In this study, a method based on the substructure method, element relative modal strain energy, and improved whale optimization algorithm (LWOA) is implemented to identify structural damage. In this method, firstly, the global structure is decomposed into several substructures based on the substructure method, which greatly reduces the size of the model to be analyzed and improves the efficiency of analysis. Secondly, LWOA algorithm is used to calculate the severity of structural damage, Levy-flight is introduced to improve the performance of the whale optimization algorithm and solve the convergence problem of the optimization algorithm. The performance of the improved WOA algorithm is verified by four benchmarks. Then, the objective function is constructed by using the element relative mode strain energy index, which is mainly based on the change of the ratio of the element modal strain energy before and after structural damage to the modal strain energy of the global structure as the damage index. Finally, three examples, a numerical plane frame, an experimental simply supported beam, and an ASCE Benchmark frame, are used to identify the assumed damage under different conditions using the proposed method. It is found that the element relative modal strain energy near the damage location changes greatly after structural damage occurs, while that of the element relatively far away from the damaged element area is less affected. The results show that the method can accurately identify the exact location and severity of damage in different structures, which can effectively improve the efficiency of damage identification.

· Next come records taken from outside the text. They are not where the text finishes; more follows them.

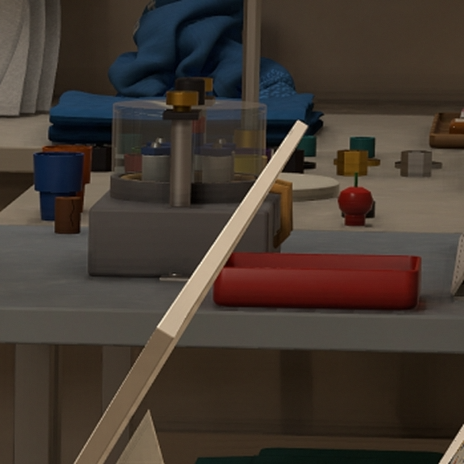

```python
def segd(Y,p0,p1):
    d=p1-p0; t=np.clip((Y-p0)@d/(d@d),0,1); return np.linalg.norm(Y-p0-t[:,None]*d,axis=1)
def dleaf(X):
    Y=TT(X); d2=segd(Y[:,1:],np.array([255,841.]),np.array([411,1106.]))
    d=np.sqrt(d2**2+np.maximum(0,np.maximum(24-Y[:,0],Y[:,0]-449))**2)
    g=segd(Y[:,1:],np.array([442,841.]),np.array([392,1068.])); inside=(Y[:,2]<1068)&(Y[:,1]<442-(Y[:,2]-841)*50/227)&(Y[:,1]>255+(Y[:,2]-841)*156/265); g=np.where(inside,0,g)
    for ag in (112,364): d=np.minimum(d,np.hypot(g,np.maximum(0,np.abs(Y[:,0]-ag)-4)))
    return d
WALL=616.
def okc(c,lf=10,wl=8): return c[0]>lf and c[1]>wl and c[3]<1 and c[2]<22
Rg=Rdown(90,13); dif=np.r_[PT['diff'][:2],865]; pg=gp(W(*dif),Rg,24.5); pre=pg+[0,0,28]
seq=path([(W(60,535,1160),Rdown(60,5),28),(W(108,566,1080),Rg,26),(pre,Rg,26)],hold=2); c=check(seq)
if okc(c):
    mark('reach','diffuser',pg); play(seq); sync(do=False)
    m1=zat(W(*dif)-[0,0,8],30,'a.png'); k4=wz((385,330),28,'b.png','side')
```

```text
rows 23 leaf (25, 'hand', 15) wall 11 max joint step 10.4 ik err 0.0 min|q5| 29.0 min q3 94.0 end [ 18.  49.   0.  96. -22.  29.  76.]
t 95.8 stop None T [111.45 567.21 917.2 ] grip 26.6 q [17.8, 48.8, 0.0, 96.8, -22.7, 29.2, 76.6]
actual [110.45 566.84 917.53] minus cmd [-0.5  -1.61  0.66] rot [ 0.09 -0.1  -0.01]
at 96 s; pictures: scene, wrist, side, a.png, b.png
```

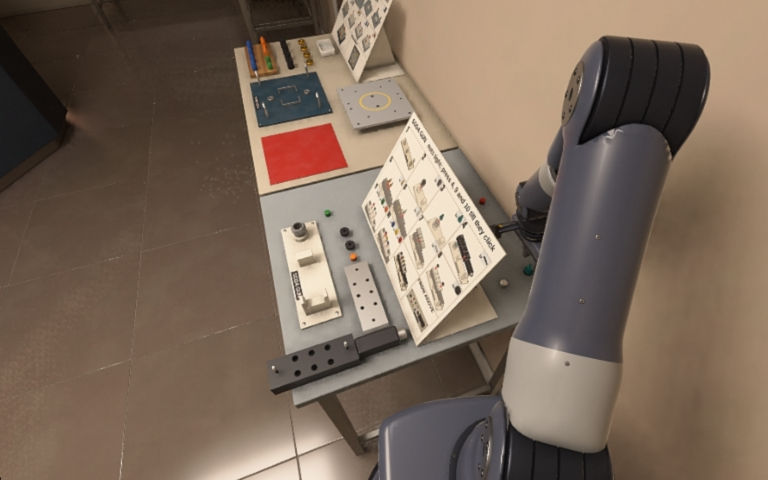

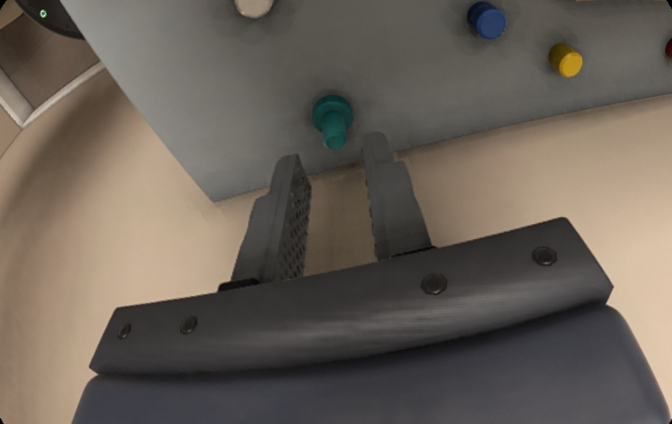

在这项研究中，基于子结构方法，单元相对模态应变能和改进的鲸鱼优化算法（LWOA）的方法被用来识别结构损伤。在这种方法中，首先，基于子结构方法将全局结构分解为几个子结构，从而大大减小了待分析模型的尺寸，提高了分析效率。其次，采用LWOA算法计算结构破坏的严重程度，引入征航来提高鲸鱼优化算法的性能，解决了优化算法的收敛性问题。改进的WOA算法的性能通过四个基准进行了验证。然后，使用单元相对模式应变能指数构造目标函数，这主要是基于结构破坏前后的单元模态应变能与整体结构的模态应变能之比的变化作为破坏指标。最后，使用所提出的方法，使用三个示例，一个数值平面框架，一个实验性简单支撑梁和一个ASCE基准框架，来识别在不同条件下的假定损伤。发现在结构损伤发生后，损伤位置附近的单元相对模态应变能发生很大变化，而相对远离损伤单元区域的单元的相对模态应变能受到的影响较小。结果表明，该方法可以准确识别出不同结构中损伤的确切位置和严重程度，可以有效提高损伤识别的效率。